Well, things aren’t easy even after the assault. Police violence, in the form of little or no action against a complaint made by women from the NE, must be investigated. Indian police, like the rest of the Indian society, generally have no qualms about displaying their biases towards the people from the NE region, particularly women.

My 2017 rendezvous at the hotel is a classic example. In the aftermath of the assault in the hotel’s lift by two inebriated hotel guests, the police, to a great extent, profiled me on my ethnicity and wouldn’t heed my complaints until I called up the NE helpline and visited the local police station with a male friend.

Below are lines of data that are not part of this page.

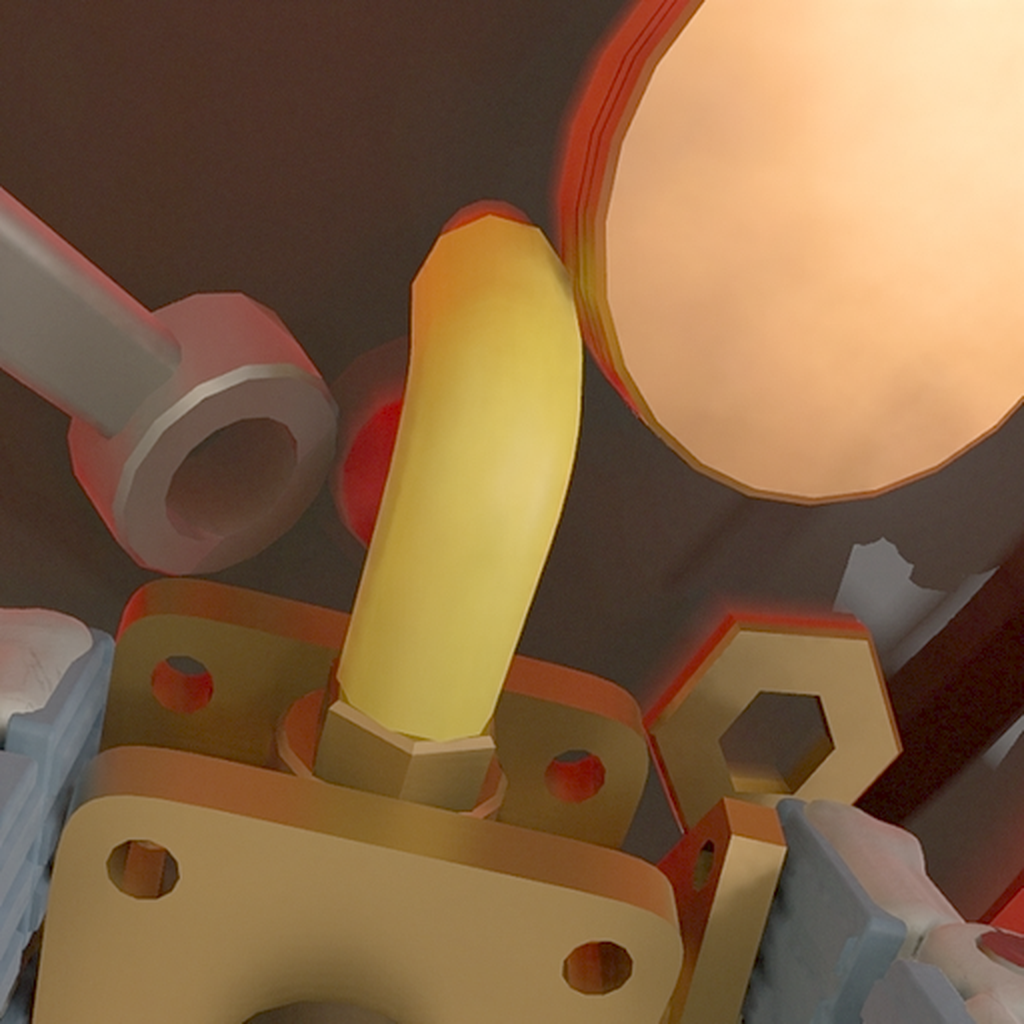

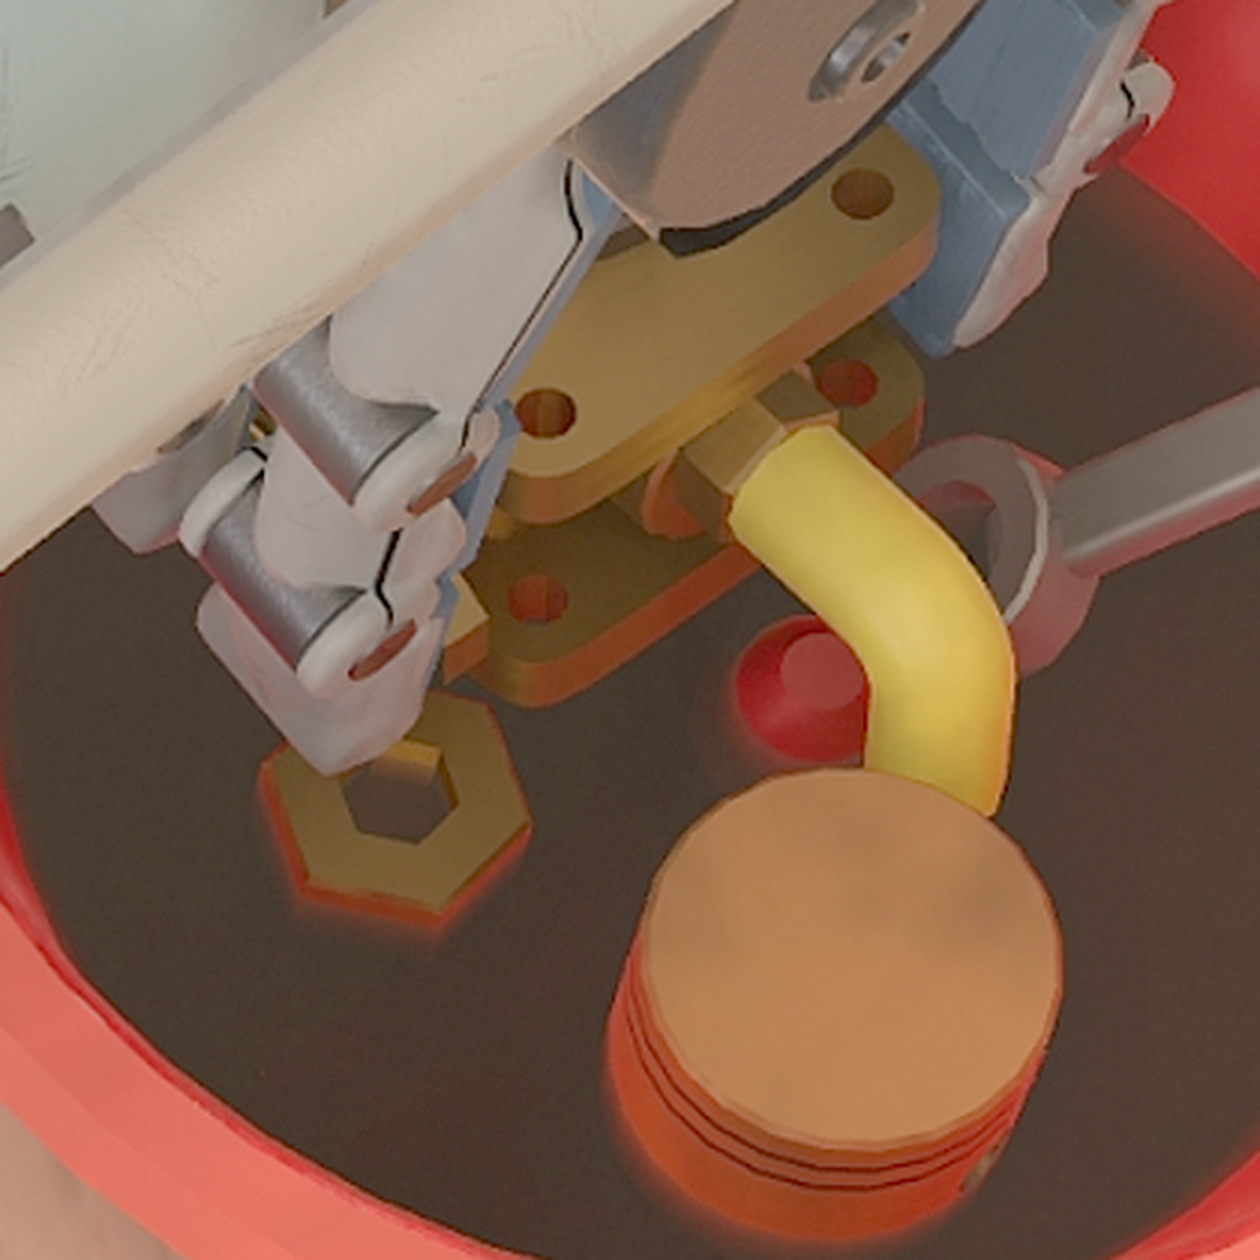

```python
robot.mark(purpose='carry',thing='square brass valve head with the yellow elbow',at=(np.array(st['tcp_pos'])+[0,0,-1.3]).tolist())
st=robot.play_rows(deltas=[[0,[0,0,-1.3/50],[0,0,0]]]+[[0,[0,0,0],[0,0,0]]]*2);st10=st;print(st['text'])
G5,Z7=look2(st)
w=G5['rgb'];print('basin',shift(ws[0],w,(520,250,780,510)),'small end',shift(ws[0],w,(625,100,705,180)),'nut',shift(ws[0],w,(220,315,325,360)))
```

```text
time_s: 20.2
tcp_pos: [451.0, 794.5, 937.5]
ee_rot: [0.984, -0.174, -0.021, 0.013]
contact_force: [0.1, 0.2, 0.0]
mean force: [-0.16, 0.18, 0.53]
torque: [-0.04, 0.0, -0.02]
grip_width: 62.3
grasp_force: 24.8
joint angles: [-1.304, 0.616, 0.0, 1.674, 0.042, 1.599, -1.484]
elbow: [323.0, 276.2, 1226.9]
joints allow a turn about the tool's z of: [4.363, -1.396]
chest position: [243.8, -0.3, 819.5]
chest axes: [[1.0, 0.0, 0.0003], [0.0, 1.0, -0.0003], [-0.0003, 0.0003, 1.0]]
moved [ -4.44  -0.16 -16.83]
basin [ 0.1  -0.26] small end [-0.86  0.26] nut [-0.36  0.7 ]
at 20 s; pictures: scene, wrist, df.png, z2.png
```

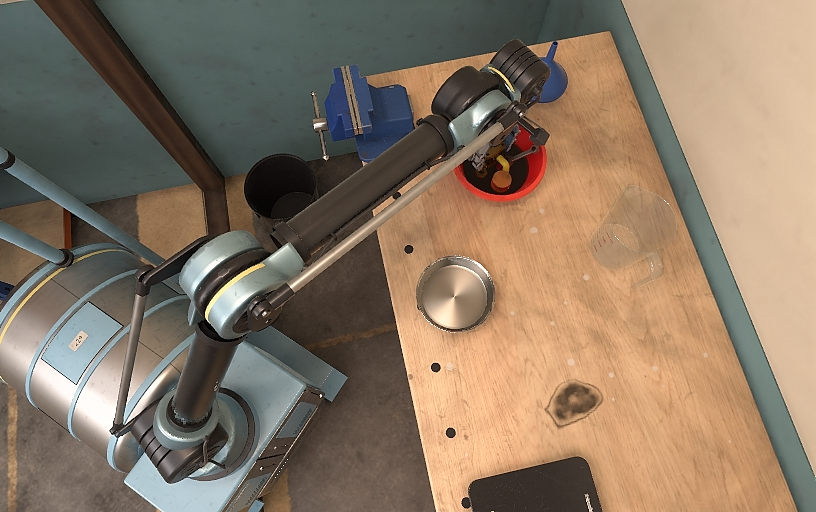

The 2010 Dhaula Kuan rape case signalled a similar foreboding—the intersection of gender, race and sexuality. In this case, a Mizo woman’s assault was almost “justified” because of her sexuality attached to her ethnicity. In another case, according to reports, the police officer in charge assumed the two women complainants to be from the Northeast and delayed the registration of a sexual assault complaint. The complainants were women of Chinese descent from Singapore on vacation in Goa.

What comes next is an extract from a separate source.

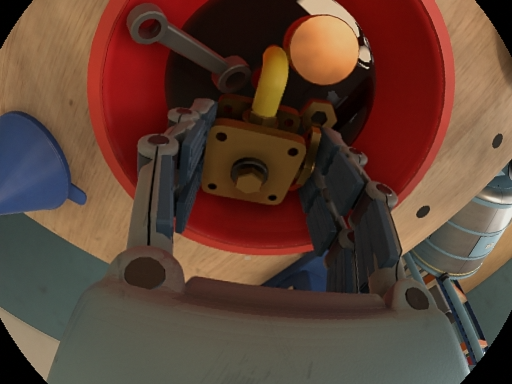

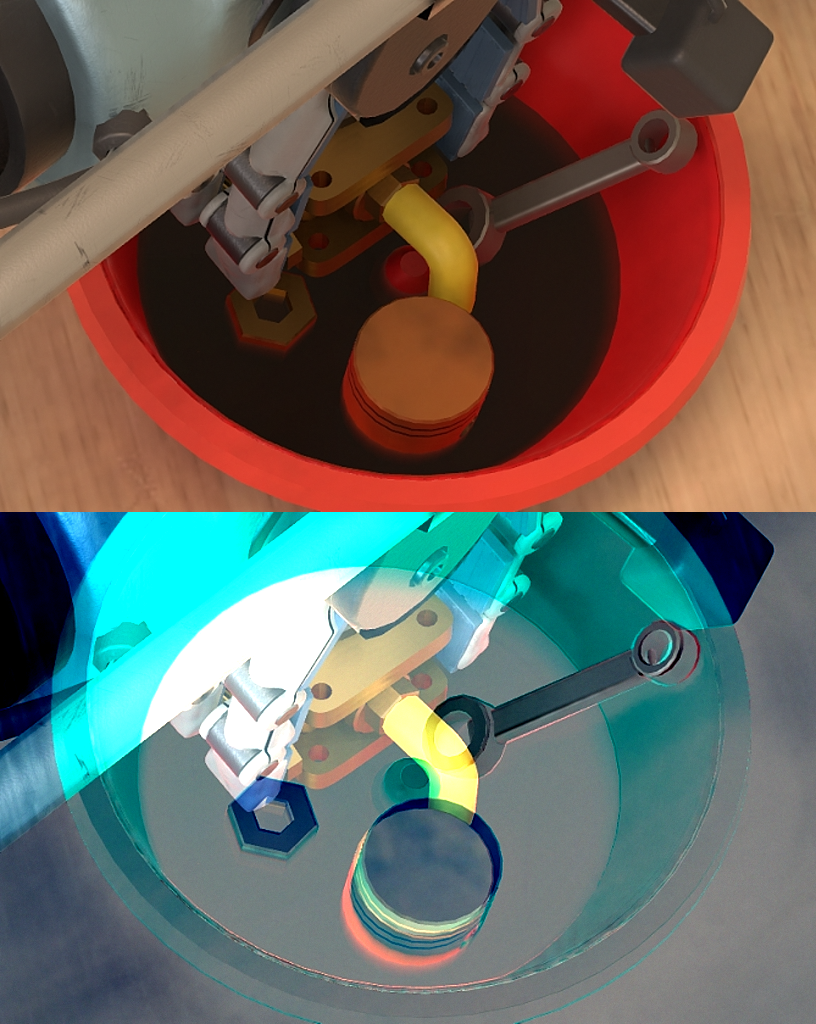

The National Crime Records Bureau released its latest on nationwide crimes last month, and Delhi is, yet again, the most unsafe city for women in India. Facilitating women’s safety is central to India’s claim to an independent and modern nation-state. Despite my years of efforts to integrate with Delhi, I, like millions of other migrants, do not have a political faculty. Because of the relentless violence on us, writing has become just a necessity.

India’s colonial history bestows the systemic war on race and gender. The sexualisation of indigenous women’s bodies in post-colonial India, without a doubt, is constrained by imperial regimes of power and patriarchy. Ensuring indigenous women’s safety and well-being in the cities requires developing a language that adequately represents and fosters indigenous political visibility. To understand the why and how of assaults on women from the NE Indian states, we need a collective introspection beyond the rhetorical headlines, “NE woman assaulted”. Crenshaw’s intersectionality is, perhaps, a way to examine indigenous women’s agency in cities like New Delhi.

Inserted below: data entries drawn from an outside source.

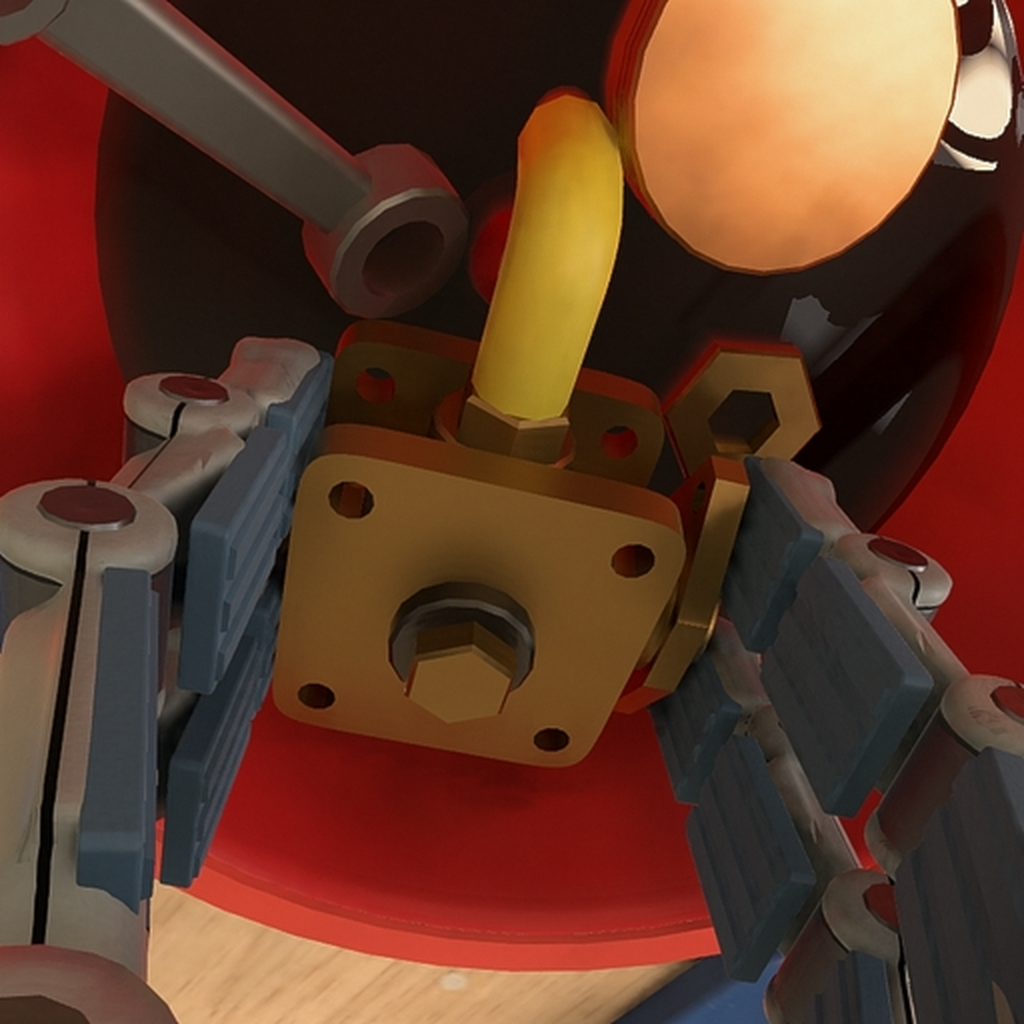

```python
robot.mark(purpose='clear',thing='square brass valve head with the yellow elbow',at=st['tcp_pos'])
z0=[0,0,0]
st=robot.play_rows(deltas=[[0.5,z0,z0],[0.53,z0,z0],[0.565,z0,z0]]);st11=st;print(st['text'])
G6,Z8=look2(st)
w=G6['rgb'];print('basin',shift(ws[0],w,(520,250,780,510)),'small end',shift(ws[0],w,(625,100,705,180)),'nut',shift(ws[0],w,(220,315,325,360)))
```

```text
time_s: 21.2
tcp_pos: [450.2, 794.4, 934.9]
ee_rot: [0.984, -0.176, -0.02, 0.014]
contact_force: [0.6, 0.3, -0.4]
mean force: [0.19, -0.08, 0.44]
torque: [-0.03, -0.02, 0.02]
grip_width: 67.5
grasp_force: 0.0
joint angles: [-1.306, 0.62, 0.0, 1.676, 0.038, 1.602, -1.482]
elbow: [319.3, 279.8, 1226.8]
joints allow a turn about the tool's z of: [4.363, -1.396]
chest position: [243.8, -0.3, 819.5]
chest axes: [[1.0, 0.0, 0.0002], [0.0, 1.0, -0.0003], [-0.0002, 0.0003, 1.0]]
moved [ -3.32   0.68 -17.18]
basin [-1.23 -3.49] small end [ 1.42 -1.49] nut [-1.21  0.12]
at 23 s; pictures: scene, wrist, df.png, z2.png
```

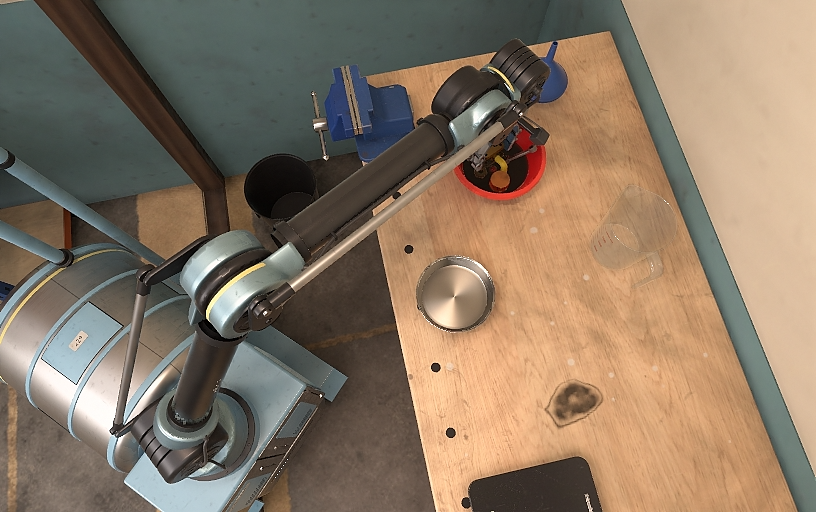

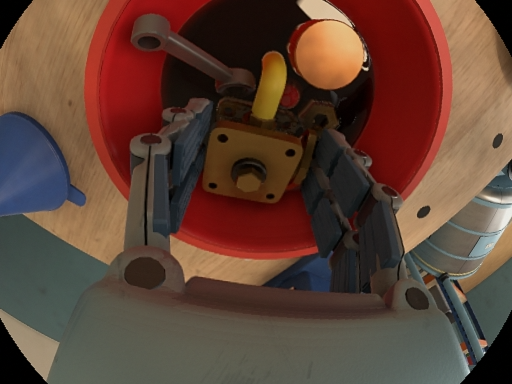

Addressing police violence in Indian cities towards women from the NE is also crucial. It requires broadening the public conversation, informed by robust research, analysis, and advocacy. Visibility of such violence necessitates reforming existing frames of examining race-based gender violence. However, it is also essential to introduce structural reforms such as criminalising racial crimes and add new provisions in the Indian Penal Code, i.e., Section 52B, 153C and 509A, which will allow us to define, criminalise and penalise racial offences in India.